Daily Archives: May 11, 2007

I knew moving took effort, but…

Standard

I’m at the MIT media lab at the moment (on one of their laptops, in fact), and this morning I got a chance to try that galvanic skin response thing again. It showed something that I thought might be normal, but I was told was definitely not normal: Every time I voluntarily moved a body part, the graph started jumping upwards. I am told that most people can wave their arms around really heavily and not have it do that. All I had to do was move a leg a little bit or even wiggle my toes.

This did not happen during movements that were more automatic. Rocking did not cause the response to jump upwards. Neither did typing. But those were the only two things that didn’t, and that’s because neither of them were something I just decided on doing and then did, they were both run in the background.

I have known for a long time that my relationship to voluntary movement is not the same as my relationship to automatic movements, that there is in fact quite a large difference between the two, and that I process automatic movements as “background” but don’t process voluntary movements that way. And that most movements for me are not automatic, but require finding the body part and making it move around for me in a fairly laborious way.

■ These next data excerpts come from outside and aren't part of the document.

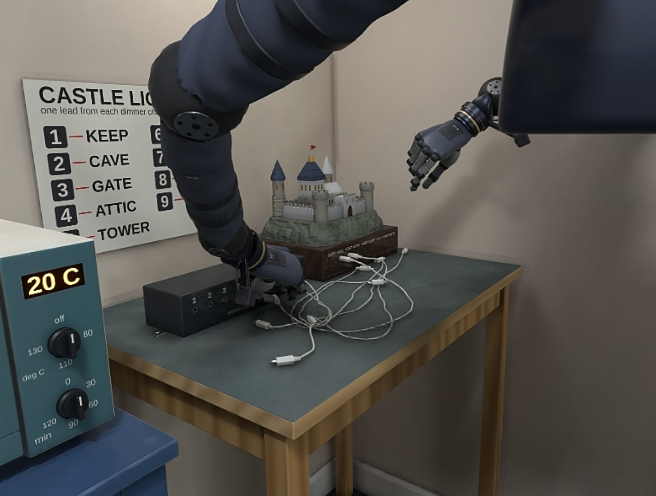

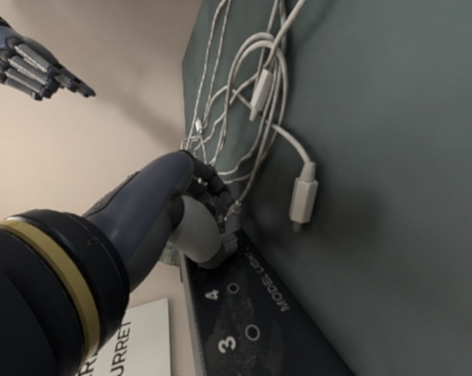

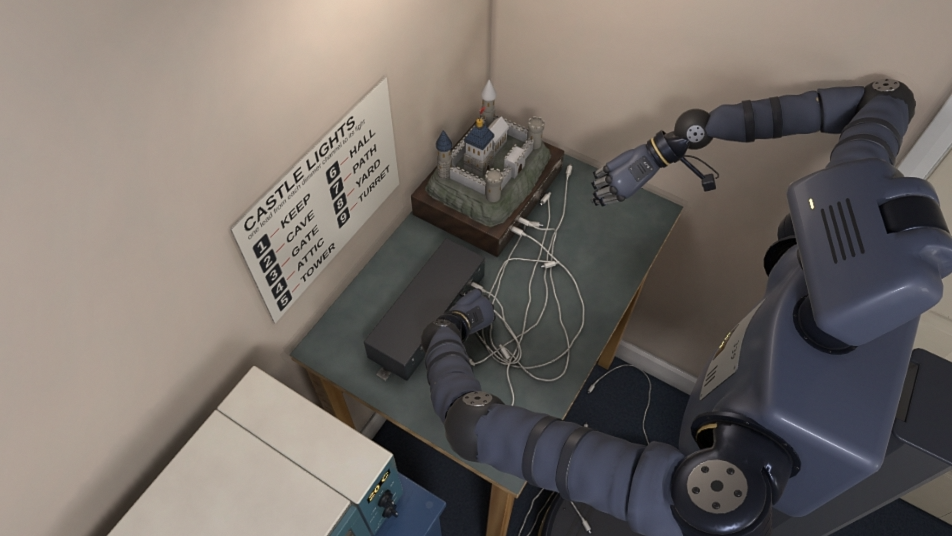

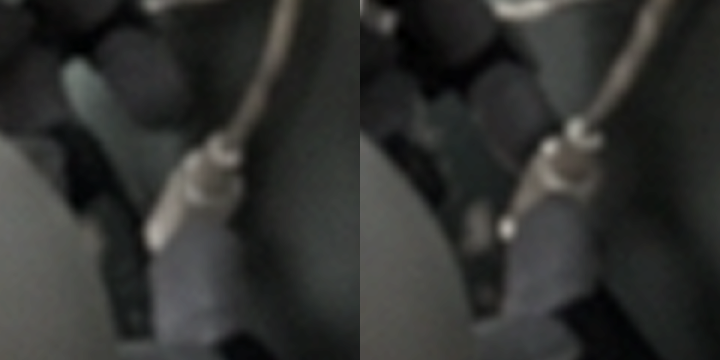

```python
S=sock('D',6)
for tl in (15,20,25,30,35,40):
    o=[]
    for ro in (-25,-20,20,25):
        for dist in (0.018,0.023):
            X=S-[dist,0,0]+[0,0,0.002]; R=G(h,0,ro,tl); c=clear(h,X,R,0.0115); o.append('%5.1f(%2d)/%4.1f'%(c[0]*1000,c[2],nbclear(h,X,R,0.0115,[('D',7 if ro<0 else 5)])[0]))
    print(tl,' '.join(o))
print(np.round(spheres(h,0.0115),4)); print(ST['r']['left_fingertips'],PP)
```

In fact, I met Oliver Sacks at Human 2.0 the other day, and this is exactly what he and I talked about. I was explaining to him the lengths I go to to string together automatic movements in order to get through the day, and how difficult voluntary movements are in comparison, and so forth. He told me how much effort a friend of his with Parkinson’s expended in his head just planning everything out like that, and I told him my stork analogy, which he liked.

But we’d just been talking about this. And I didn’t know it was going to show up on any sort of objective measurement of the way I moved. In fact when the things started jumping up, the person was asking what was going on, and I said “It’s just from me moving.” And she said “But you moving shouldn’t make it go up like that, most people can wave their arms around frantically, even wave the hand the electrodes are attached to, and nothing like that happens.”

So apparently there is an objectively verifiable measure of the amount of effort I put into even very simple voluntary motions, and also of the fact that the motions of typing and rocking (and presumably other automatic movements that have not yet happened while I was attached to the sensors) are not doing that to me at all.